MONA: Tasmania’s unconventional Museum of Old and New Art

Is Tasmania’s Museum of Old and New Art (Mona) a “subversive adult Disneyland”?

Tasmania’s provocative and unconventional Museum of Old and New Art (Mona) is located within the Moorilla winery on the Berriedale peninsula in Hobart. It has been famously described by its creator David Walsh as a “subversive adult Disneyland.”

Mark Wilsdon MONA unconventional museum
Mark Wilsdon, Co-CEO of MONA

Alongside its permanent collection and exhibitions, this unconventional museum also features The Source Restaurant, the Moorilla Winery, and Moo Brew Beer, as well as hosting the annual MOFO and Dark MOFO music festivals.

Blooloop spoke with Mark Wilsdon, Co-CEO of Mona about the concepts underpinning the museum, and the hotel, library and conference centre planned for 2024.

A life-changing career switch

Wilsdon started out as a chef. He spent many years working in the UK and Europe to gain experience. On returning to Hobart, he went on to set up his own restaurants. Then, sixteen years ago, his wife died. Finding himself widowed with two small children, Wilsdon says he felt like his life needed to change.

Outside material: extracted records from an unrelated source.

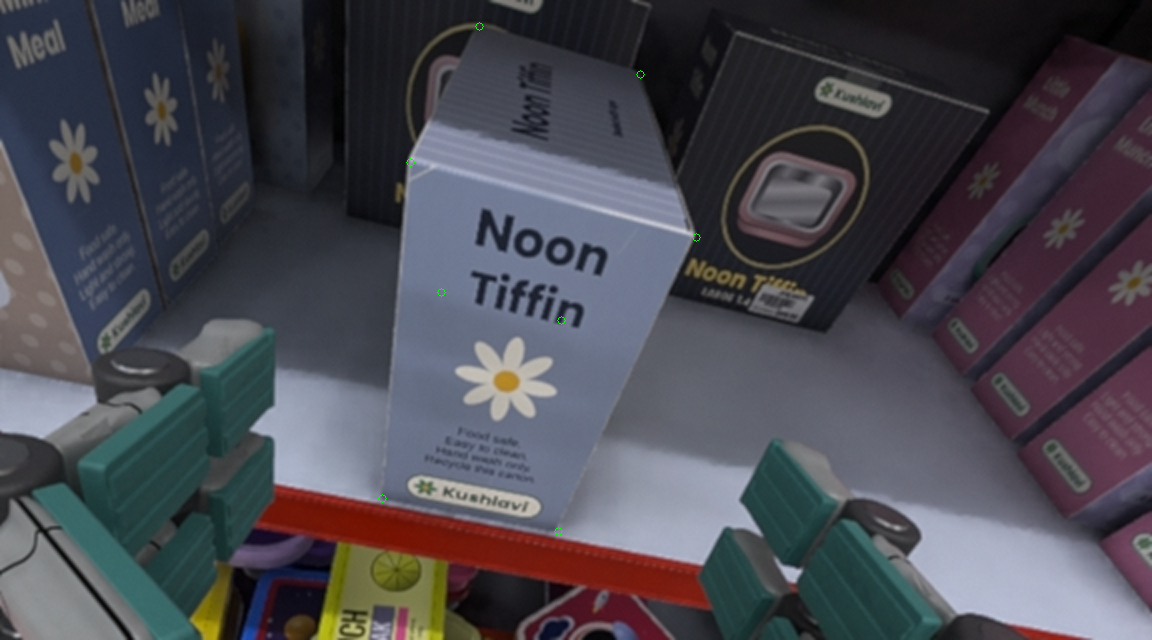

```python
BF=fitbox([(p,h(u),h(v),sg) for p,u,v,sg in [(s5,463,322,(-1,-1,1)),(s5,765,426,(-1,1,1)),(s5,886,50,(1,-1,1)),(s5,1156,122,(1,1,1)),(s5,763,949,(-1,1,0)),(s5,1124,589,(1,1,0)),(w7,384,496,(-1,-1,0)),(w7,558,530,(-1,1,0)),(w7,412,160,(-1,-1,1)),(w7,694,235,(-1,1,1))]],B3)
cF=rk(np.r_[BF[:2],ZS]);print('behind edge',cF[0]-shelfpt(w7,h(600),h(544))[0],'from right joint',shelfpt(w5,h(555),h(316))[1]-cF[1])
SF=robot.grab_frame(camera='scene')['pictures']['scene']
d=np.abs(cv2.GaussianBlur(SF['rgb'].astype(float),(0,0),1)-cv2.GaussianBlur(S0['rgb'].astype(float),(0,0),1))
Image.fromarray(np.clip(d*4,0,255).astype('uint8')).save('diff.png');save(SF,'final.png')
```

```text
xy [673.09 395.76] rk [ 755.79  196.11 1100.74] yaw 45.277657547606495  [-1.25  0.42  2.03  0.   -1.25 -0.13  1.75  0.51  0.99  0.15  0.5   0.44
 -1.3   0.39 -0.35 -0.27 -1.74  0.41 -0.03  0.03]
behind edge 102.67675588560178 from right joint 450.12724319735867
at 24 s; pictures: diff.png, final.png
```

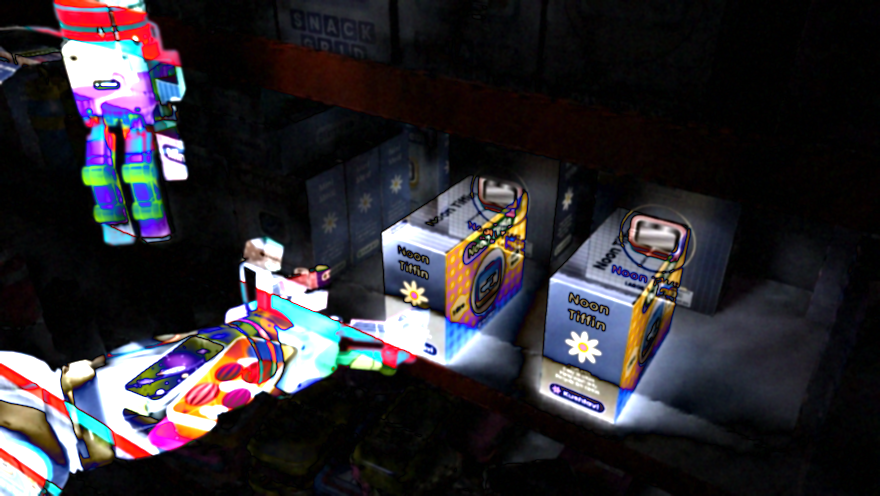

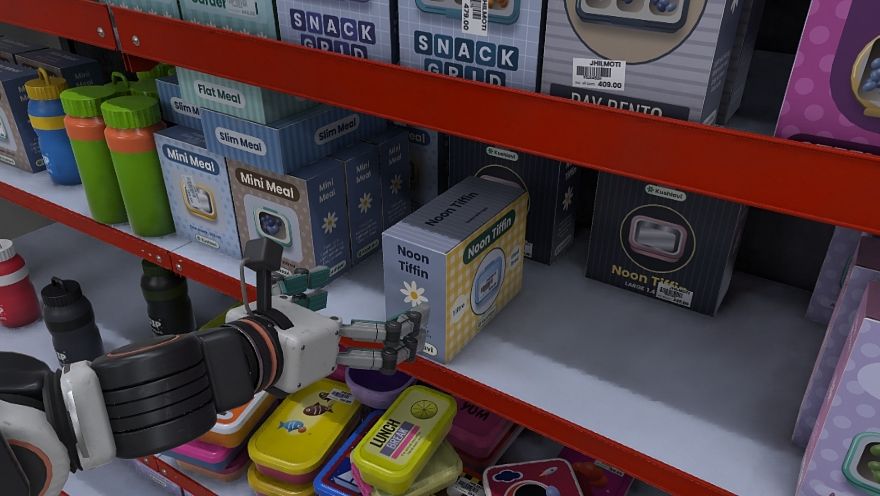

He knew David Walsh, who had also grown up in Hobart and who, as a gambler, was beginning to accumulate wealth. Walsh had purchased a property called Moorilla Estate, which had been a vineyard and winery for around 50 years. This is the land upon which Mona now stands.

Moorilla vineyard

Moorilla is the oldest commercial vineyard in Tasmania. Wilsdon says, “Some would say the birth of the commercial wine scene in Tasmania started here at Moorilla, under the stewardship of Claudio Alcorso, an Italian textile merchant, designer and manufacturer.”

Walsh had purchased the property from the family in the mid-90s. He was making some changes on the site, operating the winery and the restaurant business and building some accommodation. Walsh brought Wilsdon on board to help with the project. It included expansion of the venue’s function rooms, as well as a new restaurant, and facilities for wine-tasting.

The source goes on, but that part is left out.